Она ничего не ответила.
— И спасибо, — сказал я.
— Заткнитесь, — велела Моник.
Глава 17
Первым прибыл небольшой полицейский фургон с включенным клаксоном. Его сопровождал, то отставая, то опережая, мотоцикл, сирена которого ревела на полную мощность. Мотоциклом управлял мужчина в синей униформе. Он махал транспорту правой рукой с таким видом, будто создавал ветер, того и гляди сдующий припаркованные машины на тротуар. Шум стоял оглушительный. Транспорт уступал им дорогу. Некоторые машины делали это охотно, другие неохотно, но после пары сигналов и свистков они, как черепахи, взбирались на камни, на тротуары и на островки безопасности. Позади фургона шла колонна: три длинных синих автобуса, набитых мобильной гвардией, которая со скучающими лицами смотрела на раболепствующий транспорт. Колонну замыкала машина с динамиком. Люазо наблюдал за тем, как они исчезают в предместьях Сен-Оноре. Вскоре движение транспорта возобновилось. Инспектор отвернулся от окна и посмотрел на Марию.
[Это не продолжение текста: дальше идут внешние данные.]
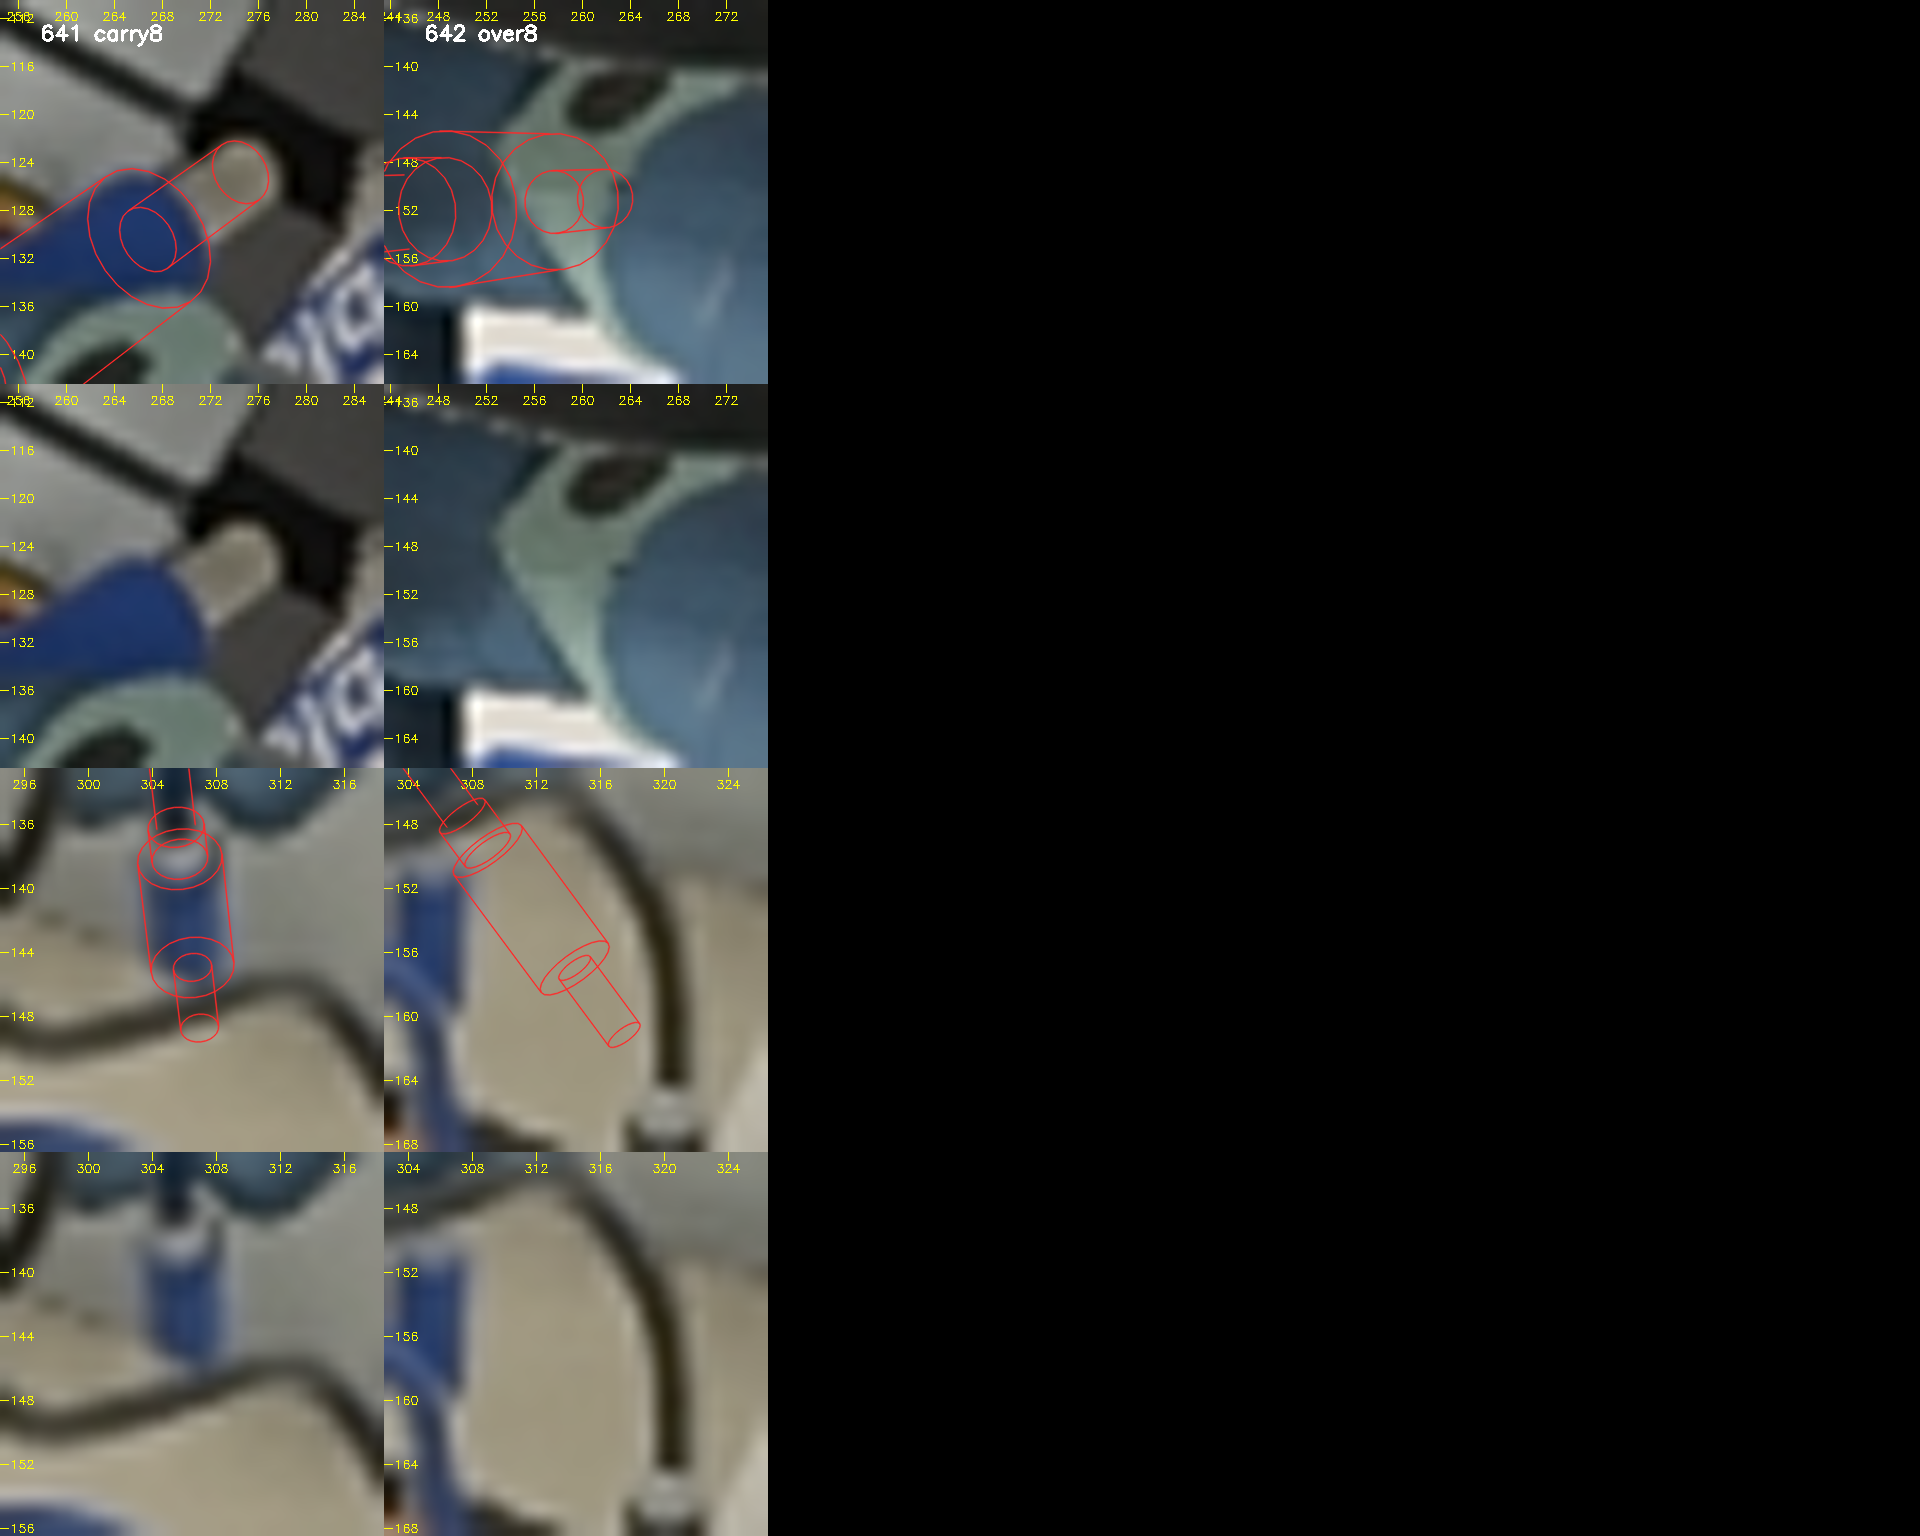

— Этот человек опасен. Он ведет опасную игру. В его доме убита девушка, и Дэтт дергает за все политические нити, чтобы предотвратить расследование. Он об этом пожалеет. — Люазо встал и прошел через комнату.
— Сядь, дорогой, — сказала Мария. — Боюсь, ты напрасно теряешь калории.
— Я не мальчик на побегушках у Дэтта.
— А никто так и не думает, — сказала Мария, подумав о том, почему Люазо всегда кажется, что все угрожает его престижу.
— Дело девушки должно быть расследовано, — объяснил Люазо. — Именно поэтому я стал полицейским. Я верю в равенство перед законом. А теперь они пытаются связать мне руки. Это приводит меня в бешенство.
— Не кричи. — Голос Марии был спокоен. — Подумай, какое впечатление твои крики произведут на людей, с которыми ты работаешь.
— Ты права, — вздохнул Люазо. Мария любила его. Именно тогда, когда он чувствовал, что она сильно любит его, он охотно капитулировал. Она желала заботиться о нем и давать ему советы, ей хотелось, чтобы он стал лучшим преуспевающим полицейским в мире.
Мария сказала:
— Ты самый замечательный полицейский на свете.
Он улыбнулся:
— Ты имеешь в виду, что с твоей помощью я им буду.
Мария отрицательно покачала головой.
— Не спорь, — хмыкнул Люазо. — Я знаю, что у тебя в голове.
Мария тоже улыбнулась. Он действительно знал. Это было самым ужасным в их браке. Они слишком хорошо знали друг друга. Знать все — значит, не прощать ничего.
— Она была одной из моих девушек, — сказал Люазо.
Мария удивилась: Конечно, у Люазо были девушки, он не монах, но зачем рассказывать об этом ей?
— Одна из них? — произнесла она намеренно насмешливо.
— Не будь такой жутко хитрой, Мария. Терпеть не могу, когда ты поднимаешь одну бровь и говоришь таким покровительственным тоном. Одна из моих девушек, — повторил он медленно, чтобы ей было легче понять.